9 F. argues that, contrary to what is stated by the Court of First Instance in paragraph 23 of its judgment, the Director-General' s letter of 11 June 1985 informing him that there was no purpose in continuing the invalidity procedure did not constitute a decision rejecting his application for an invalidity pension. F. also states that the letter he wrote to the Director-General on 26 June 1985 should therefore be regarded not as a complaint within the meaning of Article 90 of the Staff Regulations, but as merely a letter of clarification. Lastly, he argues that the first clear refusal to grant an invalidity pension was contained in the decision of 15 July 1988.

10 In so far as the applicant seeks, by the plea, to contest the findings of fact made by the Court of First Instance following its appraisal of the aforementioned letters, it must be stated that such a complaint is not capable of forming the subject-matter of an appeal.

11 Accordingly, that plea must be dismissed as inadmissible without it being necessary to consider the other arguments relied upon.

The second plea in law

12 In paragraph 34 of the contested judgment, the Court of First Instance stated that the annulment of the decision and the subsequent determination by the Commission of the applicant' s degree of permanent invalidity resulting from his occupation, in implementation of that judgment, would be sufficient to restore the applicant' s rights.

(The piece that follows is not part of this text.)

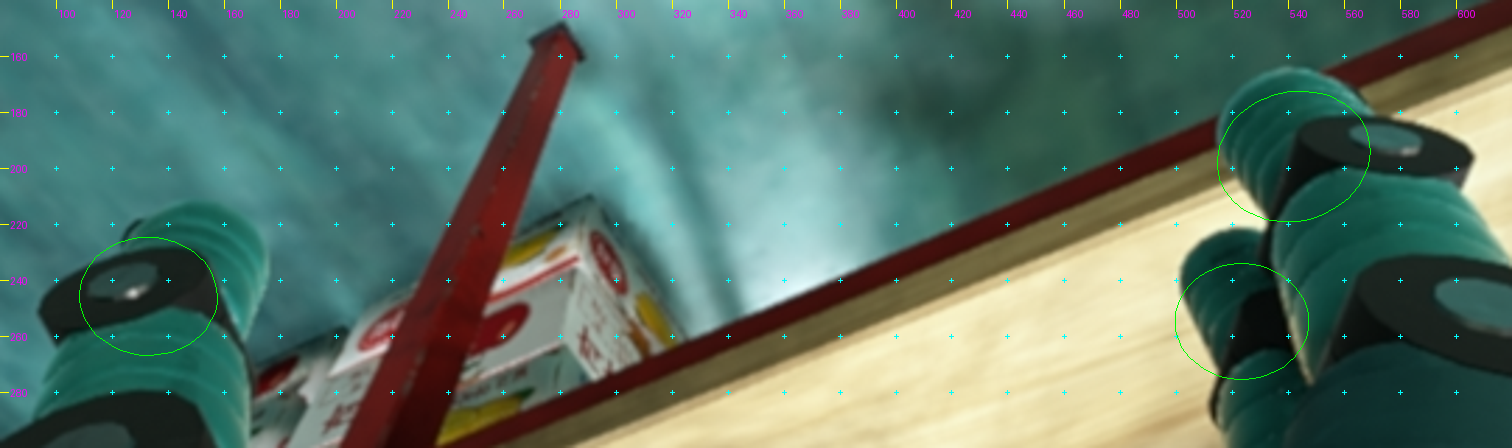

13 In his second plea, F. contests that conclusion. He repeats, in substance, the arguments which he had relied upon in that connection before the Court of First Instance. The decision of 15 July 1988 and the length of the procedure preceding it contributed to the deterioration in his health and reduced his chances of reinstatement. That unjust decision also led him to incur legal expenses. In any event, the annulment of the decision gave him no compensation for the vexations he suffered in order to achieve recognition of his right.

14 It must be noted that there is nothing in that plea capable of being relied upon in an appeal. Without claiming that a rule of law has been breached, F. merely contests the Court of First Instance' s appraisal of the facts (paragraph 16 of the contested judgment) by claiming that he has clearly suffered harm for which he should be compensated.

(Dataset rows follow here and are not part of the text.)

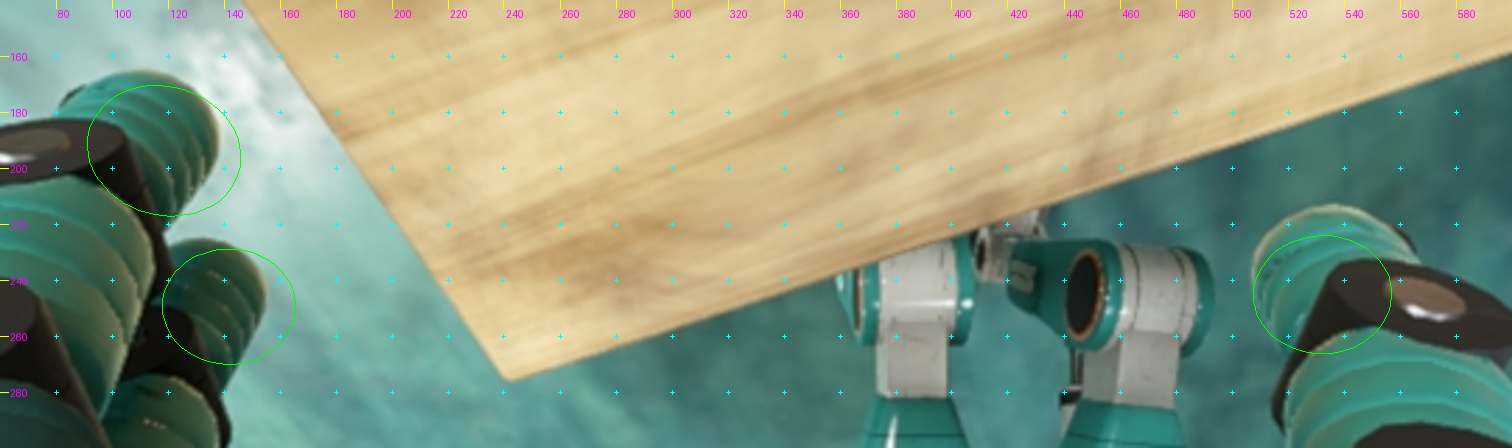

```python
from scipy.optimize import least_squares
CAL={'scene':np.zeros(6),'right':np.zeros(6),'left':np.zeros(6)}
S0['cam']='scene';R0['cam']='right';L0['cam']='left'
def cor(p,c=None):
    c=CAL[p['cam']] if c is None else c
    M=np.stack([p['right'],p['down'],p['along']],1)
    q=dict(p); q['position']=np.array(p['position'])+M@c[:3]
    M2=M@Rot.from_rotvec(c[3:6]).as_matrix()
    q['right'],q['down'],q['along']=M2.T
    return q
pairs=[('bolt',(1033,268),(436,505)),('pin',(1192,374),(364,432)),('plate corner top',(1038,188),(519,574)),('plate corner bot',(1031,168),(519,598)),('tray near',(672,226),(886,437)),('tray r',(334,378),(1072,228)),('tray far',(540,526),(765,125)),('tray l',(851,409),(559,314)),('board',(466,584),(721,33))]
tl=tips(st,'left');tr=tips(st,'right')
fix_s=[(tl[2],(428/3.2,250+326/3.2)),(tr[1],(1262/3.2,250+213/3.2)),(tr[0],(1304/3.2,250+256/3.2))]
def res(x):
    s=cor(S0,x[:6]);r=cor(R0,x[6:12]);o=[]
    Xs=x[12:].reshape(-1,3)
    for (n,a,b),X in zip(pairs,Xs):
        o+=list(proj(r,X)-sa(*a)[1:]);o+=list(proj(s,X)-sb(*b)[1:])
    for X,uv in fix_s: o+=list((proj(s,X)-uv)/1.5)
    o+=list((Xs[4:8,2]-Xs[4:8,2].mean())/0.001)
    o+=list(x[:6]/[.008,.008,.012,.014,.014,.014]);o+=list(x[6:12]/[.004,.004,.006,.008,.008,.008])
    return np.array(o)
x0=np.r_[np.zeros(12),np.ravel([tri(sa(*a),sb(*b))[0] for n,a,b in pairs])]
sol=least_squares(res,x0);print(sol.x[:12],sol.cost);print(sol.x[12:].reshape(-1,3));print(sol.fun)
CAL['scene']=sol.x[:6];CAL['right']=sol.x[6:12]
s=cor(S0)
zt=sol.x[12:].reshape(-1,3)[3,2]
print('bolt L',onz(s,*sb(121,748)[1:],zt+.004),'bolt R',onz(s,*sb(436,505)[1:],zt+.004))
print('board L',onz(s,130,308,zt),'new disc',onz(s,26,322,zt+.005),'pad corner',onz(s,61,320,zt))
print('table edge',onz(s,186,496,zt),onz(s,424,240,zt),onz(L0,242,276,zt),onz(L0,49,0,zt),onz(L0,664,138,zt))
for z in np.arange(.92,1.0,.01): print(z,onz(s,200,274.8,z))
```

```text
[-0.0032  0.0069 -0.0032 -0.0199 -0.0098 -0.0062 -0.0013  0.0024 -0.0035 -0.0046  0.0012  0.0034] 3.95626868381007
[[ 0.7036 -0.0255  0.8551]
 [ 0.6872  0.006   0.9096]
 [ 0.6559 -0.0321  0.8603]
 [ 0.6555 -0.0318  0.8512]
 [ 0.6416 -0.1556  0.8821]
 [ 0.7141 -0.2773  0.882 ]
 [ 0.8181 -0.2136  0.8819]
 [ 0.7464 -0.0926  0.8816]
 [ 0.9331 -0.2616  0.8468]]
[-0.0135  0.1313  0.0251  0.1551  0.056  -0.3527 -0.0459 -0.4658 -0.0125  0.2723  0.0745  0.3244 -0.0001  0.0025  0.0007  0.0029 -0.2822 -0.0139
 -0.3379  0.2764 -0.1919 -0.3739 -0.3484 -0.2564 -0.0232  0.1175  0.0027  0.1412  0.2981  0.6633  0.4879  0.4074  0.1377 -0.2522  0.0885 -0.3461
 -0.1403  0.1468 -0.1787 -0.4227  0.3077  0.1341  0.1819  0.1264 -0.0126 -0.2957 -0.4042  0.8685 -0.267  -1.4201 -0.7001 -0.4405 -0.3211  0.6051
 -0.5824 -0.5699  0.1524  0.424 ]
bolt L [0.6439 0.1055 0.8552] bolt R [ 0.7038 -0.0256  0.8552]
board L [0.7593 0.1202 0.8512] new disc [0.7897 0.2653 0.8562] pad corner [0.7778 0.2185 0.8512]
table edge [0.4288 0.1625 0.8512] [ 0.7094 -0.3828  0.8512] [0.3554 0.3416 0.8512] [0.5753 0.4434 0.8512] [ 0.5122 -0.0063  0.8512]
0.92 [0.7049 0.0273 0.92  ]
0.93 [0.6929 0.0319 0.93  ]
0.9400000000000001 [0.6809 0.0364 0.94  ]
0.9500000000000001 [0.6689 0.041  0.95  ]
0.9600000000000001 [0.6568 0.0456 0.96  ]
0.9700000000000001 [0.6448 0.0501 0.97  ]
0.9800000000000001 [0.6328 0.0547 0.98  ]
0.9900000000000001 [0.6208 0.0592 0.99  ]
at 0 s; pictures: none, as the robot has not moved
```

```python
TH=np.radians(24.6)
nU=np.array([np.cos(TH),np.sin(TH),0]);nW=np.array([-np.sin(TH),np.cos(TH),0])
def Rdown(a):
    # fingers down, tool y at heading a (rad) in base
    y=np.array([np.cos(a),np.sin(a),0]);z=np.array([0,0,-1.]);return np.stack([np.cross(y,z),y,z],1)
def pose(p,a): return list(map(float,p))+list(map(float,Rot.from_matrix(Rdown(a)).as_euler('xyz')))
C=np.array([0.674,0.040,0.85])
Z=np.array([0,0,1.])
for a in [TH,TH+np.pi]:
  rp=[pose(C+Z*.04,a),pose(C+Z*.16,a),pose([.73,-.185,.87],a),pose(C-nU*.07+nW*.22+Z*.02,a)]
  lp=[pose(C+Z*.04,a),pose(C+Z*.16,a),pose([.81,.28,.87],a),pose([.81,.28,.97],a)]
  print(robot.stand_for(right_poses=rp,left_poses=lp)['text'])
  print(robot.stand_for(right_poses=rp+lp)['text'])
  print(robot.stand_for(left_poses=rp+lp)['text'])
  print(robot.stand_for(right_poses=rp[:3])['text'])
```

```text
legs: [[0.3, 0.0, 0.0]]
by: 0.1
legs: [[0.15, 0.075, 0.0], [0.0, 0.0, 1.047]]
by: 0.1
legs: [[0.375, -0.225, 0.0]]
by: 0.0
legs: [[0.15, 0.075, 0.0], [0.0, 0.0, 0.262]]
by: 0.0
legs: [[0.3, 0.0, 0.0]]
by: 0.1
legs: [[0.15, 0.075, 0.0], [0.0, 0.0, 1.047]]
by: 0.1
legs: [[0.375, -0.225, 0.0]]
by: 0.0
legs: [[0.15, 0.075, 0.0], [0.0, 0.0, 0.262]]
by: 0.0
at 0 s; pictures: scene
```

15 Accordingly, the applicant' s second plea must also be dismissed as inadmissible.

The cross-appeal

16 The Court of First Instance states (at paragraph 15 of the contested judgment) that the Medical Committee confined itself to drawing the appropriate medical conclusions from its findings relating to the cause of the applicant' s disease and did not make appraisals of a legal nature.

17 The Commission states that by considering that it was not appropriate to deduct the 18% from the compensation granted to the applicant the Medical Committee had exceeded its powers, which are limited to making assessments of a medical nature. It points out that it is for the administration alone to determine the legal consequences that are to be drawn from the medical findings and, in particular, to ascertain whether the official' s invalidity arose from conduct inconsistent with his obligations under the Staff Regulations.

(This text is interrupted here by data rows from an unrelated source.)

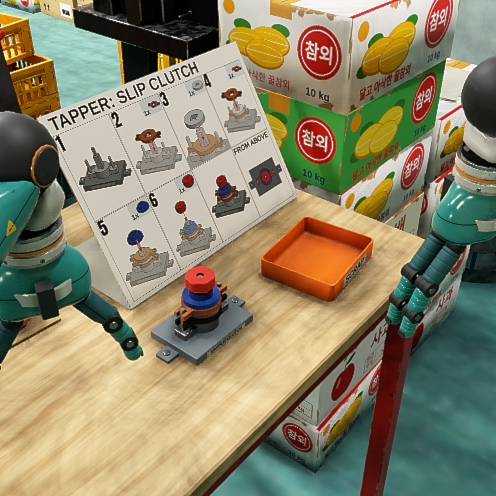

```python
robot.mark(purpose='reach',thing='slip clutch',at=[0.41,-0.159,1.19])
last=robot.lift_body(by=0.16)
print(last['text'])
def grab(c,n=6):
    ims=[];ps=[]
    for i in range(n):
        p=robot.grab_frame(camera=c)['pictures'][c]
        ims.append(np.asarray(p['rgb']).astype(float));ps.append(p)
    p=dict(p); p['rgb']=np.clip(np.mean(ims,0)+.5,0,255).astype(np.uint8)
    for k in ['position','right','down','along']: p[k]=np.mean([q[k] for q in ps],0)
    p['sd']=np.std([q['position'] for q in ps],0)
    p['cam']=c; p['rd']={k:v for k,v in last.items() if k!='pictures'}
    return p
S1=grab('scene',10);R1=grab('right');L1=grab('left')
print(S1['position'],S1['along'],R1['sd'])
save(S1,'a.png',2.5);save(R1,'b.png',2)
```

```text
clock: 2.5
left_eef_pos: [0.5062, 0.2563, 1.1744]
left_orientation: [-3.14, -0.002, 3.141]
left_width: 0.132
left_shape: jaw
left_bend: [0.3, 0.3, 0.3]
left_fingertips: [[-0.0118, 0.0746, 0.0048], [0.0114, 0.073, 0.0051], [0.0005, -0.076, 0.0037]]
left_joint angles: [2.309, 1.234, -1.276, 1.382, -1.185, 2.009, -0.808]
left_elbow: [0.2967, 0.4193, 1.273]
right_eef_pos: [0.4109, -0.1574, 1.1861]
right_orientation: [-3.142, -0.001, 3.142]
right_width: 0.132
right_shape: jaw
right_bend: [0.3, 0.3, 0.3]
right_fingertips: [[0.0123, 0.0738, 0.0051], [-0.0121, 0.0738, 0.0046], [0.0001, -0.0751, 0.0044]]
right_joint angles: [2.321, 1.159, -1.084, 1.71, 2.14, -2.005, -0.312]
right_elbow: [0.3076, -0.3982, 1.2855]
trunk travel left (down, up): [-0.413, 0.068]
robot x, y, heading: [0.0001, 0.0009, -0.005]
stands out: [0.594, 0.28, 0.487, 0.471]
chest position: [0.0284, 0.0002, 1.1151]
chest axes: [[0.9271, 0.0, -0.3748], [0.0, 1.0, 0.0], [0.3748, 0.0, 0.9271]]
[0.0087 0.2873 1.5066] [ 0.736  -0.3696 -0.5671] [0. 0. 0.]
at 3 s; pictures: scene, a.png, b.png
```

18 The cross-appellant' s plea thus merely contests the Court of First Instance' s finding that the Medical Committee' s appraisal was of a medical nature, and must accordingly be dismissed as inadmissible.

Costs

19 Under Article 69(2) of the Rules of Procedure, the unsuccessful party is to be ordered to pay the costs. Article 70 of those Rules provides that in proceedings brought by servants of the Communities, the institutions are to bear their own costs. However, by virtue of Article 122 of the Rules, Article 70 does not apply to appeals brought by officials or other servants of the institutions.

20 It follows, however, from the first paragraph of Article 69(3) and from the second indent of the second paragraph of Article 122 of the Rules of Procedure that the Court may order that the costs be shared in whole or in part where each party succeeds on some and fails on other heads, where the circumstances are exceptional or where equity so requires. Since both parties failed in their actions, each party, including the intervener, shall bear its own costs.

On those grounds,

THE COURT (Fourth Chamber)

hereby:

1. Dismisses the appeals;

2. Orders each party, including the intervener, to pay its own costs.